I'm grateful to Matthew Lynn in the Daily Telegraph newspaper for alerting me to the research results of academics Pratik Kothari, Don M Chance and Stephen P Ferris from the University of Missouri.
Kothari's team investigated the link between a company's success in terms of profitability and the claims it has made for itself.
As in other walks of life, companies are all-too-ready to designate their own performance as astonishing, incredible, amazing or massive: but it turns out that only incredible is actually true.
Kothari's team looked at all the companies in the S&P 500 list of companies who used extremely flattering language - amazing, or sensational, for instance - to describe their own performance over the period 1999 - 2014. Then the team compared those companies' increases in value over this period with those of other companies on the list.

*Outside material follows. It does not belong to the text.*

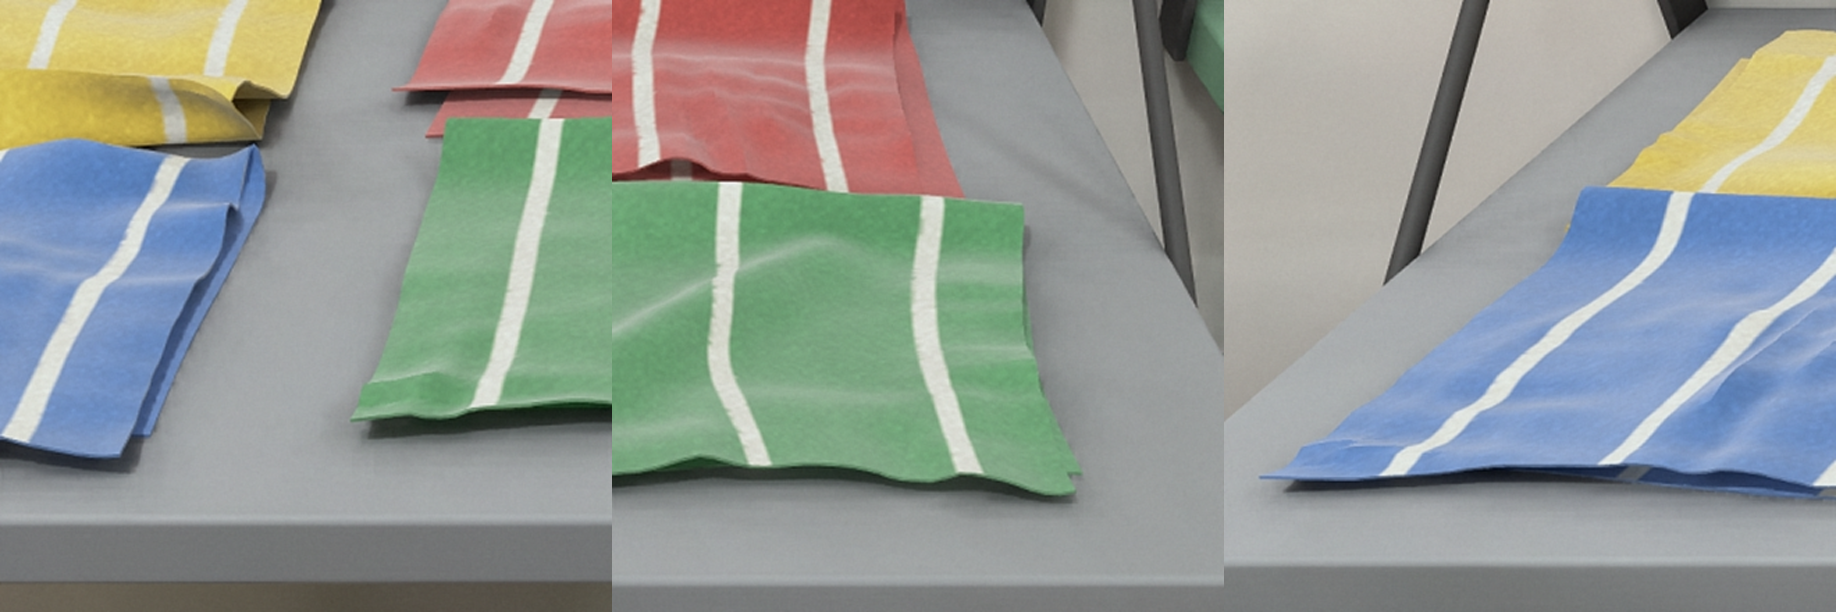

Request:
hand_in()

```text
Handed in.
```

It turned out that only 18% of these boasting companies markedly increased shareholder value, and that the performance of 75% of them was more or less the same as the average for the whole S&P 500 list.
7%, amusingly (as long as you haven't fallen for the hype), did significantly worse than average.
The results of Kothari's study are that 'unjustified claims of remarkable performance are the norm'. And that 'boasting about performance is rarely associated with value creation and is consistent with executive narcissism'.
Well, that's no surprise to anyone, is it? People generally notice by themselves if a company has done something profitable. It's only when it hasn't that it has to start bragging to attract attention and investment.
Well, thank heavens people who boast constantly about their business acumen seldom have much power in the real world...
...oh.
Word To Use Today: braggart. This word has been around, doing a very very good job, an amazing job, since the 1200s; but sadly no one knows from whence it came.